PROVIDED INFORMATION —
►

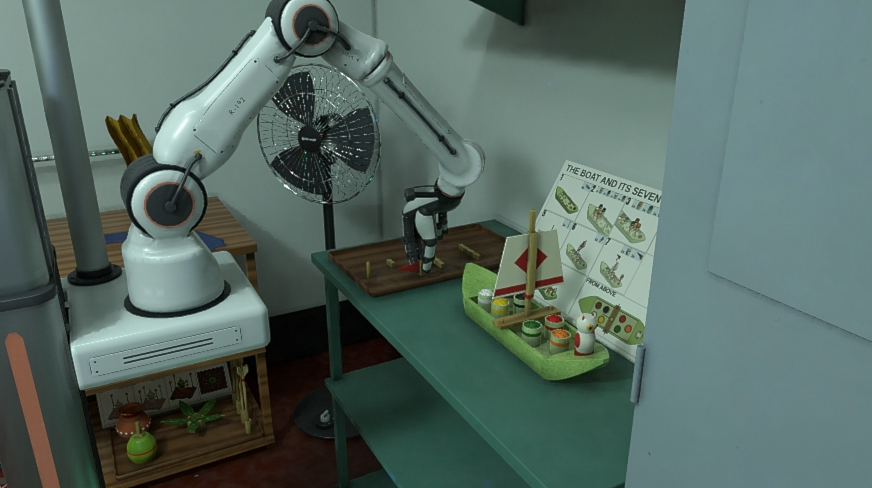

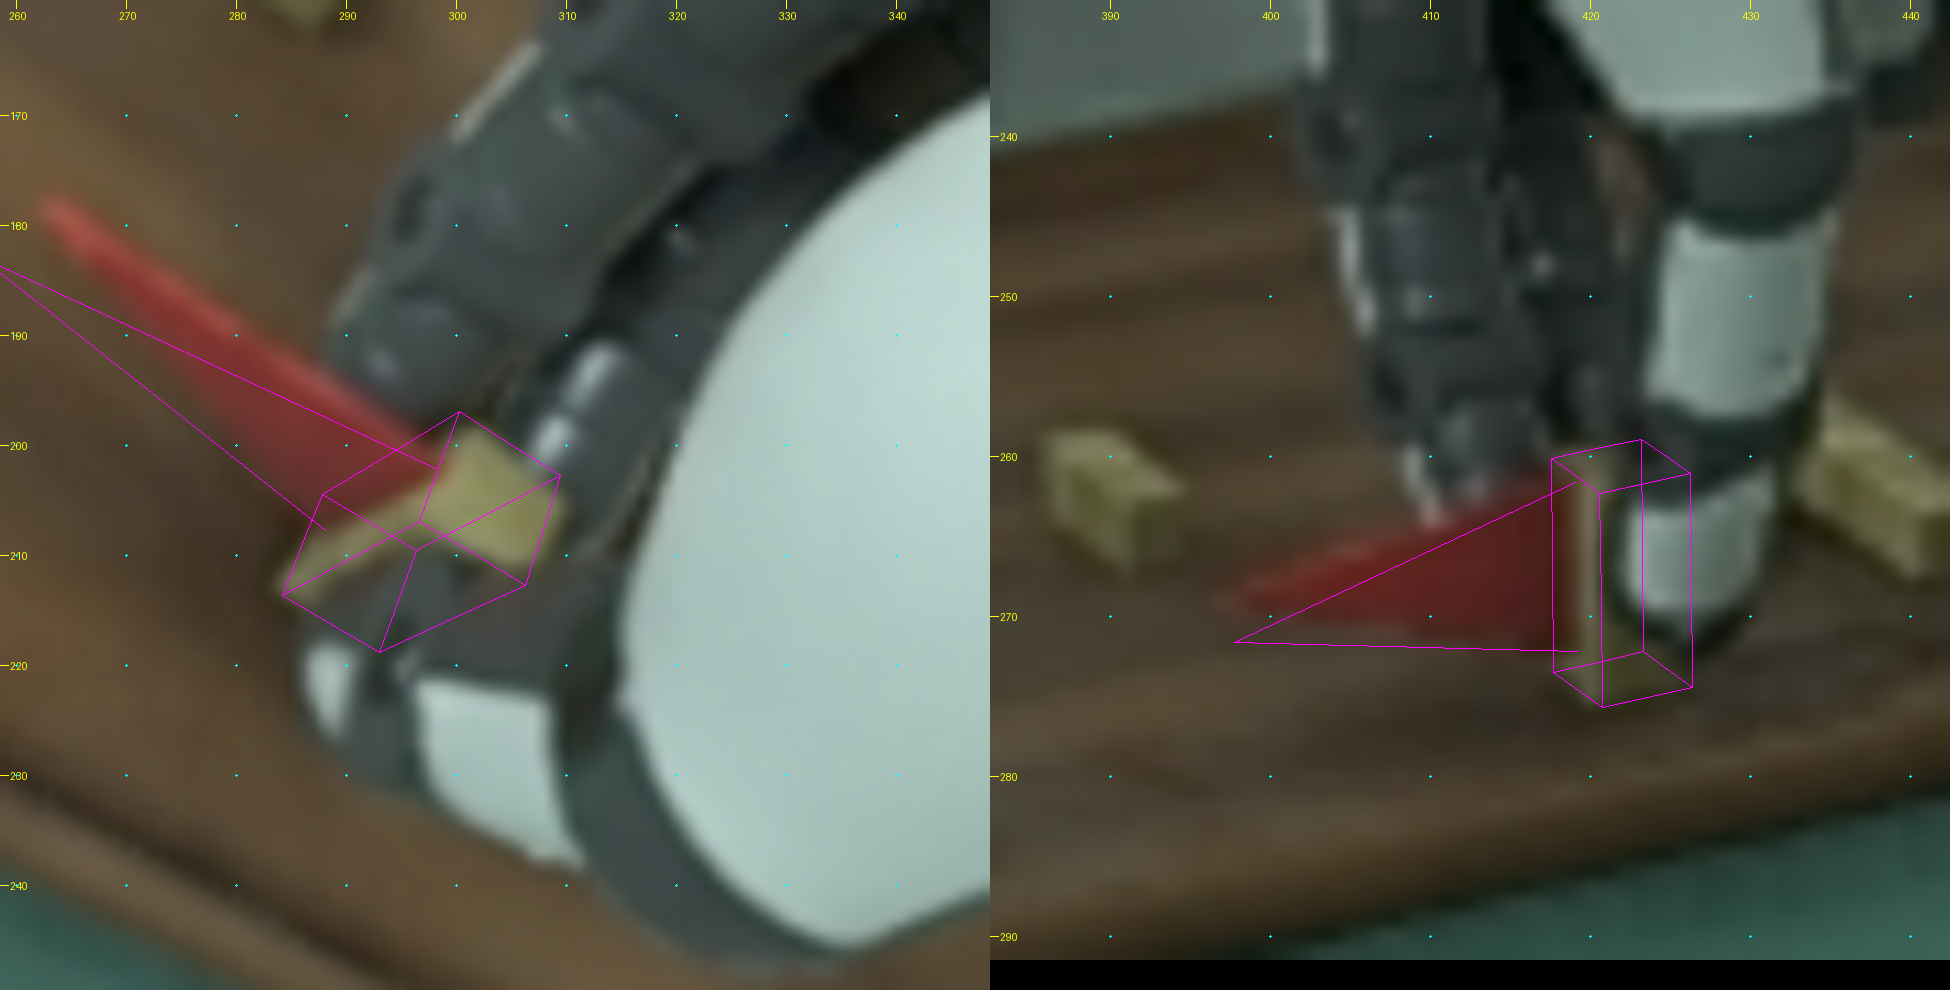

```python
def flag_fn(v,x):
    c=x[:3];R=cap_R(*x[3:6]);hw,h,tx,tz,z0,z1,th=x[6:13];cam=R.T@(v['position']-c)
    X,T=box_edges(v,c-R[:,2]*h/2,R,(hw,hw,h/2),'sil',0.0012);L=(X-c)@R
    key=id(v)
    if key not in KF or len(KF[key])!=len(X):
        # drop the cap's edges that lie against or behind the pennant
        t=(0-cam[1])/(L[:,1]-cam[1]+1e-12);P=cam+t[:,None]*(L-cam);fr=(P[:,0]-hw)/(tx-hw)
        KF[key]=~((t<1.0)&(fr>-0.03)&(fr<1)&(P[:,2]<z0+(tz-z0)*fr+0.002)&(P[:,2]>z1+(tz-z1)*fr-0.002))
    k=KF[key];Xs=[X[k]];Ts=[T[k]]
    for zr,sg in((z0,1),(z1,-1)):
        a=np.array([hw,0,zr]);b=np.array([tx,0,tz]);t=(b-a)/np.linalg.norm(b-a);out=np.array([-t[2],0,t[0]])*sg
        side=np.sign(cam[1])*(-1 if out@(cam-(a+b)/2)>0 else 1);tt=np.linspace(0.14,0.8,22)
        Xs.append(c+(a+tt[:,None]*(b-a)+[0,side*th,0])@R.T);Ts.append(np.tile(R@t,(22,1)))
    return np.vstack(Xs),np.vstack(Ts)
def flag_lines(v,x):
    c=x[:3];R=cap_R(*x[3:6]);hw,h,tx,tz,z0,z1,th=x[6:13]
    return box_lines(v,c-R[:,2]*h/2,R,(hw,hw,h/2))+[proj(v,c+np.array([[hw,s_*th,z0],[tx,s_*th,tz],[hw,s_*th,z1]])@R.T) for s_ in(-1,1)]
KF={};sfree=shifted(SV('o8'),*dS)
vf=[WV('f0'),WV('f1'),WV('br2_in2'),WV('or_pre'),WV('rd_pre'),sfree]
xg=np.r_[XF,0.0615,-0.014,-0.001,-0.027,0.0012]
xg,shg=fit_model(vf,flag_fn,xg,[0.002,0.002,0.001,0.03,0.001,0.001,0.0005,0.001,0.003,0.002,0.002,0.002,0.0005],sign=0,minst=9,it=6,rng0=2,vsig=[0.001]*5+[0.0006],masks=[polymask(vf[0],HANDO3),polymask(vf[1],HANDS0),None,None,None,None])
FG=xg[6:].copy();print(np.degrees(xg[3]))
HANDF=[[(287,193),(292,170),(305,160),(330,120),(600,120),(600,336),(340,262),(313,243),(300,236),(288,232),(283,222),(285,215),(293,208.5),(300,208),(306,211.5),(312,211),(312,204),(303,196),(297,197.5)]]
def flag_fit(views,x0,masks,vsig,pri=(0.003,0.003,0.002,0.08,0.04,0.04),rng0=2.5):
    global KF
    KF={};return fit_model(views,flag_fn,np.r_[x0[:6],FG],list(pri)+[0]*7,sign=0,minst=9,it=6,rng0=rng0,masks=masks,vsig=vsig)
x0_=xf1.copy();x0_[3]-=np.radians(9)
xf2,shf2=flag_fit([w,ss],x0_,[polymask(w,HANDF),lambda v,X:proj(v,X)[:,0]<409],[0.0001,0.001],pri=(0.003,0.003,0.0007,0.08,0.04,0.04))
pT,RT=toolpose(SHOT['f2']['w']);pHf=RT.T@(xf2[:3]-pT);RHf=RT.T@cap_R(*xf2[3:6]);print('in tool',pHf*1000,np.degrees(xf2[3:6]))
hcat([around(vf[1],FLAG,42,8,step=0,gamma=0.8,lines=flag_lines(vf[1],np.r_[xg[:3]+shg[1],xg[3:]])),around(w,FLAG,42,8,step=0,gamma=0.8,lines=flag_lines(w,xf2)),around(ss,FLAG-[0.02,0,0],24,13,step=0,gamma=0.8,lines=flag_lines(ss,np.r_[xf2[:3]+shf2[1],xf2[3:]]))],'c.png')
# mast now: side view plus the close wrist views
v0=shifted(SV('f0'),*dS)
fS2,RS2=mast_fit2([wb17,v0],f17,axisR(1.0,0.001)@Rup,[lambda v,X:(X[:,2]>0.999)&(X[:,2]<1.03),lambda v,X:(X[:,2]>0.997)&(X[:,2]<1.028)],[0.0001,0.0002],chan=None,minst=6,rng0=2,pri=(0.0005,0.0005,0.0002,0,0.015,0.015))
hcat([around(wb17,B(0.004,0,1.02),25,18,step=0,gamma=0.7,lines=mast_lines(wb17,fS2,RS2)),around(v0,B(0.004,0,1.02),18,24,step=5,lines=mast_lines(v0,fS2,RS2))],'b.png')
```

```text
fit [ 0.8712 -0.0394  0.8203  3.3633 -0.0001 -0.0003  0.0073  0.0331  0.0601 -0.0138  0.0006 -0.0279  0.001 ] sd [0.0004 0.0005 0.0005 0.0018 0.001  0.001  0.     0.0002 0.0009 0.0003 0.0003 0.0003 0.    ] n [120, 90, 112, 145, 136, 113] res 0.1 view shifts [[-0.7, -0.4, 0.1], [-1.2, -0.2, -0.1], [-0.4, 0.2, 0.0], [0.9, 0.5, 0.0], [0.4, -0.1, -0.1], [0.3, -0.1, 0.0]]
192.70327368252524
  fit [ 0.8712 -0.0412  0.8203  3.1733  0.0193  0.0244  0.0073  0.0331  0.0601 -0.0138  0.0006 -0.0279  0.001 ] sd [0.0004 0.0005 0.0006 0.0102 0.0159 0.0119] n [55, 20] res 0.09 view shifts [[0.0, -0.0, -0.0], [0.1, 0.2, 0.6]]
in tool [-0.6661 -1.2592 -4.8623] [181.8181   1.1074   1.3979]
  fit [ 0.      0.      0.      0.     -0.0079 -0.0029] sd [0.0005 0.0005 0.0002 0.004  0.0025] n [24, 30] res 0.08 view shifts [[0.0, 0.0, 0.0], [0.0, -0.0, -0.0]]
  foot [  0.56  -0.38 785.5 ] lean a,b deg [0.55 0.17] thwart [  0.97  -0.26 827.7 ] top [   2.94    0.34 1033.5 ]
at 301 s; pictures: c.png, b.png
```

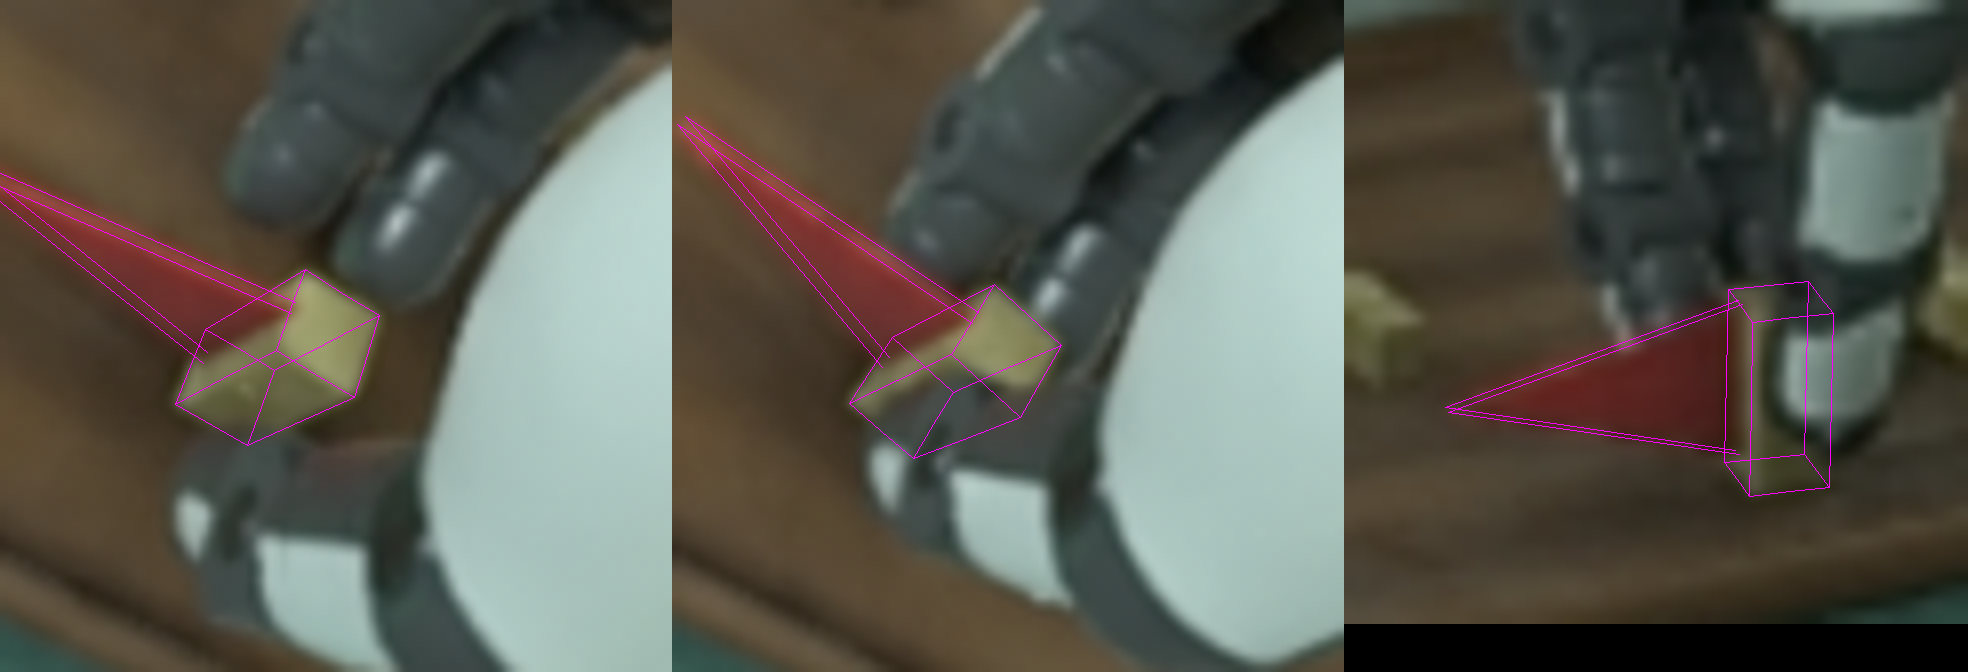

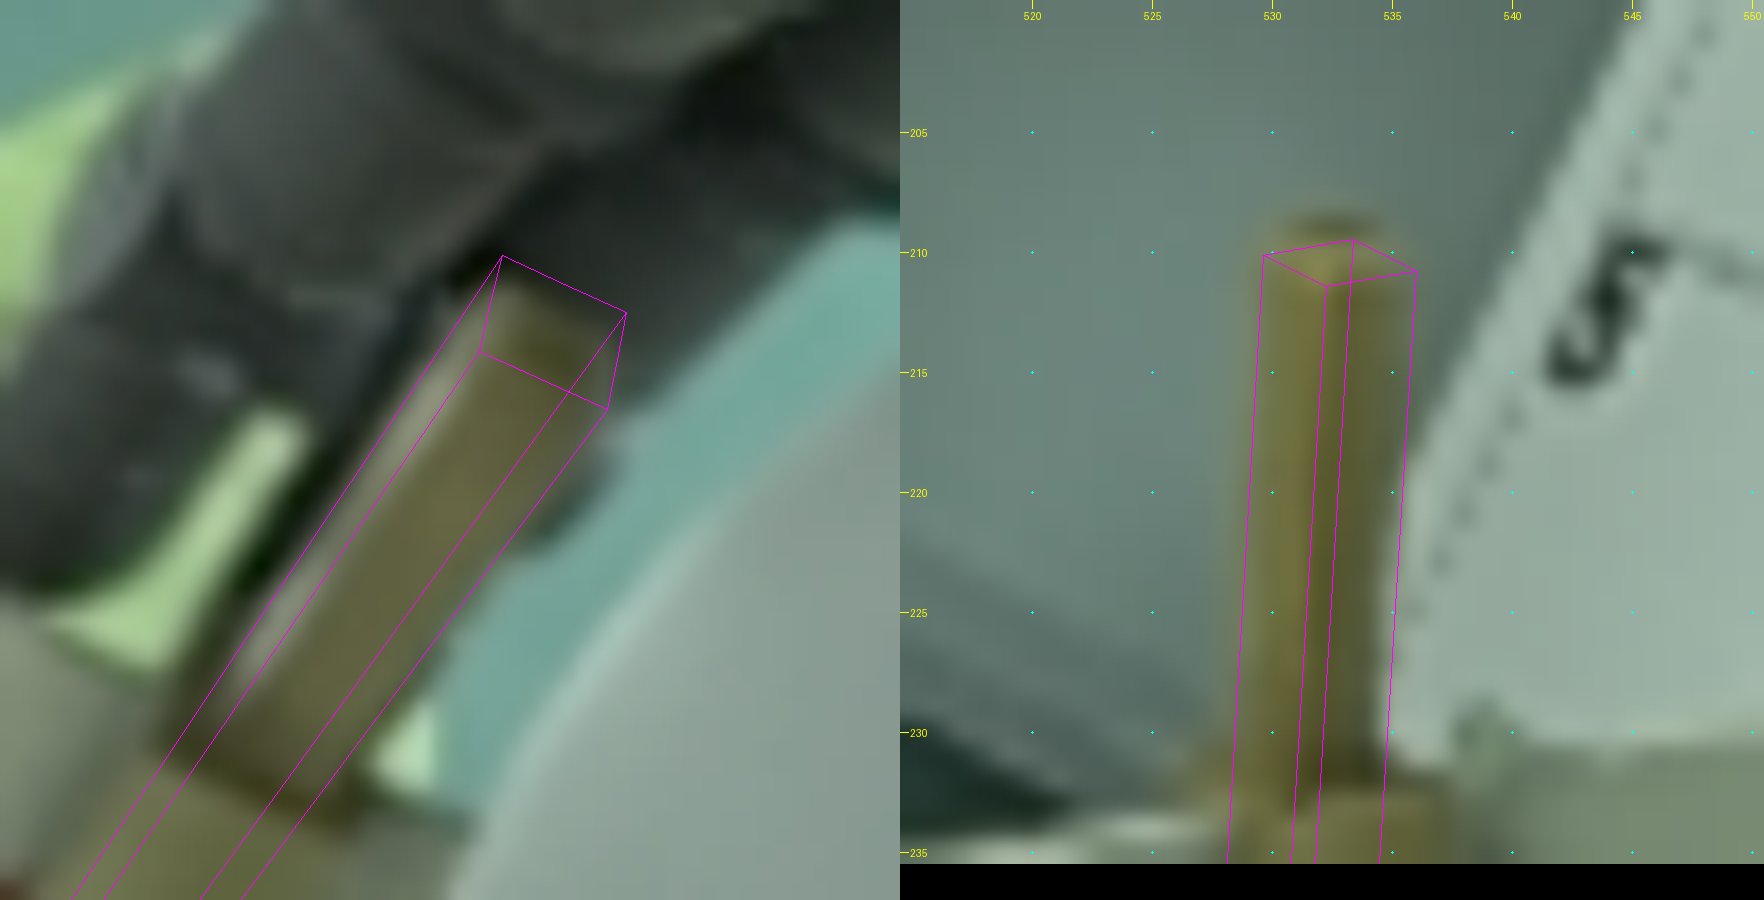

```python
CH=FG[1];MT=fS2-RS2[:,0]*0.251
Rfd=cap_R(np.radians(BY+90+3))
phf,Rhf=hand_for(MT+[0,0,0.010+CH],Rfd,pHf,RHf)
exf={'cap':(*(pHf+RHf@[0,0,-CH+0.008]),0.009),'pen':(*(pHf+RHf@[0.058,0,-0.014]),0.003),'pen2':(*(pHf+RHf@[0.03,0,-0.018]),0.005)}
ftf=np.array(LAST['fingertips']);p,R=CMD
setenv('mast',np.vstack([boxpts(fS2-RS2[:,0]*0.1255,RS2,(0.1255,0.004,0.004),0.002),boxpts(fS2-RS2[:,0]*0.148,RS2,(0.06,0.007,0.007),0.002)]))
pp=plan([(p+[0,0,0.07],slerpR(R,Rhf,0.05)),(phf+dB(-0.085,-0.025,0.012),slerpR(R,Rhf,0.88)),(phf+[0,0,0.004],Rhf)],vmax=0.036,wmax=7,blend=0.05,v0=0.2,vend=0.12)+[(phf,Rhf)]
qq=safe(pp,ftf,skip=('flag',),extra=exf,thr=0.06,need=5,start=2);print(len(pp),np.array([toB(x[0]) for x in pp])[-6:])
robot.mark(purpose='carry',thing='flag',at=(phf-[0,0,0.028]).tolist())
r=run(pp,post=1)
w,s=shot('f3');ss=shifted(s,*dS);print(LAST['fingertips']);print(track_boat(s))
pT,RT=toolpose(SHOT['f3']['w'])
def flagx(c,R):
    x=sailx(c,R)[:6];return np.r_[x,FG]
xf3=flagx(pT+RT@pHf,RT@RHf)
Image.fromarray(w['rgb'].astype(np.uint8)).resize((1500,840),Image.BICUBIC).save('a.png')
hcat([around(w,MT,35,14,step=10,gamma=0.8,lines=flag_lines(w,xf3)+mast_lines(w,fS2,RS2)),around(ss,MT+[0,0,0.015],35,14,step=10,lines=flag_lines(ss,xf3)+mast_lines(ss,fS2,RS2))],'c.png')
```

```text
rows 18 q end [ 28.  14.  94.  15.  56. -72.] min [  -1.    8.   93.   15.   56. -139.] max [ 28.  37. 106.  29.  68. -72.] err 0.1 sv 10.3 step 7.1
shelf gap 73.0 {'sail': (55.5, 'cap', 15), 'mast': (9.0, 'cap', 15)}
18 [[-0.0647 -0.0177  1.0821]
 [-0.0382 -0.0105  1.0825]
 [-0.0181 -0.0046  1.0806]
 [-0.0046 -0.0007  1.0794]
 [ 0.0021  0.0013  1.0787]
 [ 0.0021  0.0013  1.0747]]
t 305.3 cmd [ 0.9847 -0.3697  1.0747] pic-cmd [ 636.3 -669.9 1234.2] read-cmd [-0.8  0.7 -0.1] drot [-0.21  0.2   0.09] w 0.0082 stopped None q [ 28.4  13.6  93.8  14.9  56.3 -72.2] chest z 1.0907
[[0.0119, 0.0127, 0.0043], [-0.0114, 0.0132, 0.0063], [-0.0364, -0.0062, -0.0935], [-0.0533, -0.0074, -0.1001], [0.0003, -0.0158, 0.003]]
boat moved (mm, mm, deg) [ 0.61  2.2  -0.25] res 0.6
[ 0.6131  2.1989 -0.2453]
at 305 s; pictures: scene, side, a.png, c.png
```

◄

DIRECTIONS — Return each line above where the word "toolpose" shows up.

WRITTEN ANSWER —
pT,RT=toolpose(SHOT['f2']['w']);pHf=RT.T@(xf2[:3]-pT);RHf=RT.T@cap_R(*xf2[3:6]);print('in tool',pHf*1000,np.degrees(xf2[3:6]))
pT,RT=toolpose(SHOT['f3']['w'])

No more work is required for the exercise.